I am considering installing a new carb but that is after all other options are completed.

Any help is appreciated.
 
A "friend" asked me to look at his saw. I replaced the gas tank about a year ago after a tree fell on it. Now it will not run, there are times it will fire one or two times after some starting fluid. There is a good spark, new non-ethanol gas with the correct oil mixture in the tank. I reset the H and L mixture screws to 1 1/2 turns CCW from closed. The stone gas filter is clean. The primer pump is filled with fuel.
I am considering installing a new carb but that is after all other options are completed.

Any help is appreciated.
You came to a place Full of chain saw Guru's.. That will all ask you for more information other than " a tree fell on it".. Pics are essential, plus the back story, or the history.. Just to spark someone's interest in assistance.

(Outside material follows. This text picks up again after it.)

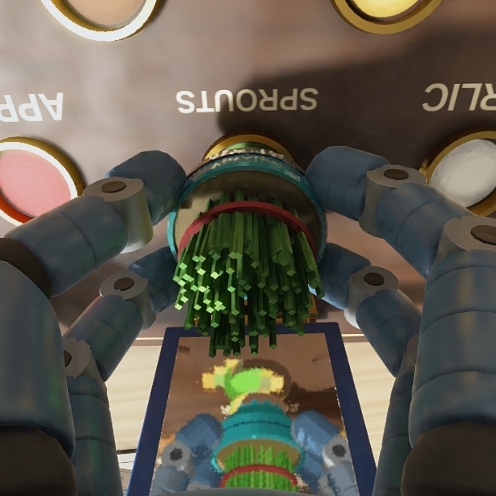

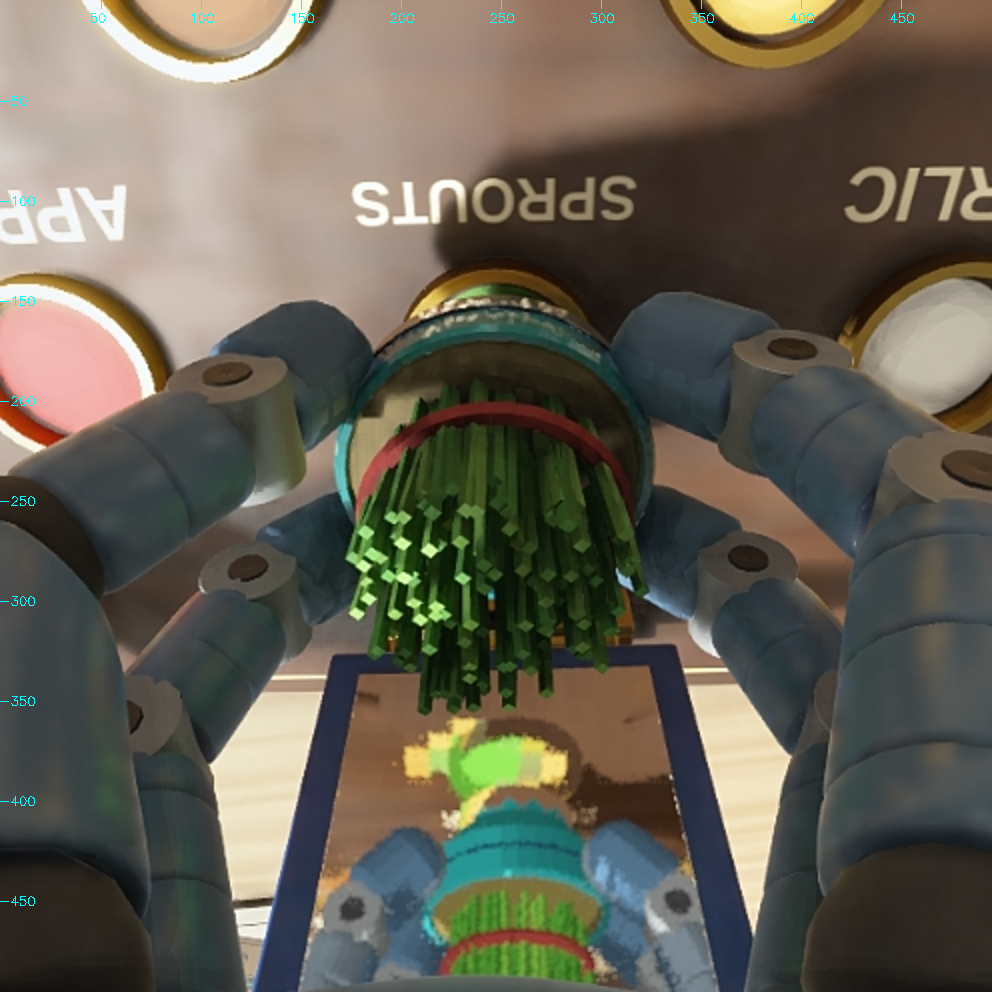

Step up.. First, look for the most obvious.... Simple logic
 
FWIW, I just worked on some 440s. One of the easiest top end rebuild projects in all of chainsaw-land. (impact driver, 4 mm hex, and long torx bit - and its apart and ready for cleaning in half an hour). I did/do use assembly lube rather than 2-cycle oil. Definitely change crank seals whenever you have it split. Carb is "both on one side" (bottom) style - only likely issue is pump diaphragm/alcohol. Start closer to 2 turns out on the carb screws. The fuel (and fuel return) hoses crack just as they come through the housing in ways hard to see. The black plastic-ish thing around the carb is prone to cracknig around the outside, a little bit 'fussy' to seat right. Be careful to get the right flywheel (rarely / never need changing, but...) there are flywheels out there of the same diameter with very different ignition timing to the key position (barely/don't start and don't run). Ignition modules can get cooked, but perfectly suitable replacements are plentiful and cheap. My start is purge, choke on, couple of pulls until you hear the first of igniting. Then choke off, starts right up...
 
Thanks for the reply. I removed the plug and when cranking I hear a "clicking" from what appeared to be inside the cylinder. I am going to check my Stihl to see if I hear this same noise. If a rebuild is required, I don't think it is going to be my job. Changing the cracked case last year was more than I wanted to do but I was already into it.
I am going to check to see if the flywheel is located correctly on the crankshaft.
I did check the fuel lines and they are flexible with no cracks.
The owner is very hard on saws and I am wondering if he should bite the bullet and buy a Stihl?
Regards,
Dan
 
I replaced the case last year. Now to the question, are the Chinese replacement piston and head worth it? I see you can get a rebuild kit for around $50. OEM head and piston are around $90 without all the other 'stuff' from Husky.
The inside of the chain cover is black with oil so I would also change the crank seals.
Is it really worth it? Not considering the time and longevity of this saw.
BTW my son found an Echo 15" on FB Marketplace for $150. Sounds good running on the posted video.
Opinions?
Thanks,
Dan
 
I replaced the case last year. Now to the question, are the Chinese replacement piston and head worth it? I see you can get a rebuild kit for around $50. OEM head and piston are around $90 without all the other 'stuff' from Husky.
The inside of the chain cover is black with oil so I would also change the crank seals.
Is it really worth it? Not considering the time and longevity of this saw.
BTW my son found an Echo 15" on FB Marketplace for $150. Sounds good running on the posted video.
Opinions?
Thanks,
Dan
Proline is an American made piston. There is a decent looking used OEM cylinder on Ebay right now I put on my watchlist before I took mine apart. You may not need one, I didn't. Mine is still apart because I need new 5x25mm screws, but I'll probably fit it back together today.
 
I'm no cylinder guru, but damn near everybody here and maybe other places, says the port timing and shape of the original OEM cylinders outclasses most if not all aftermarket kits for a stock unmodified saw. I tend to agree.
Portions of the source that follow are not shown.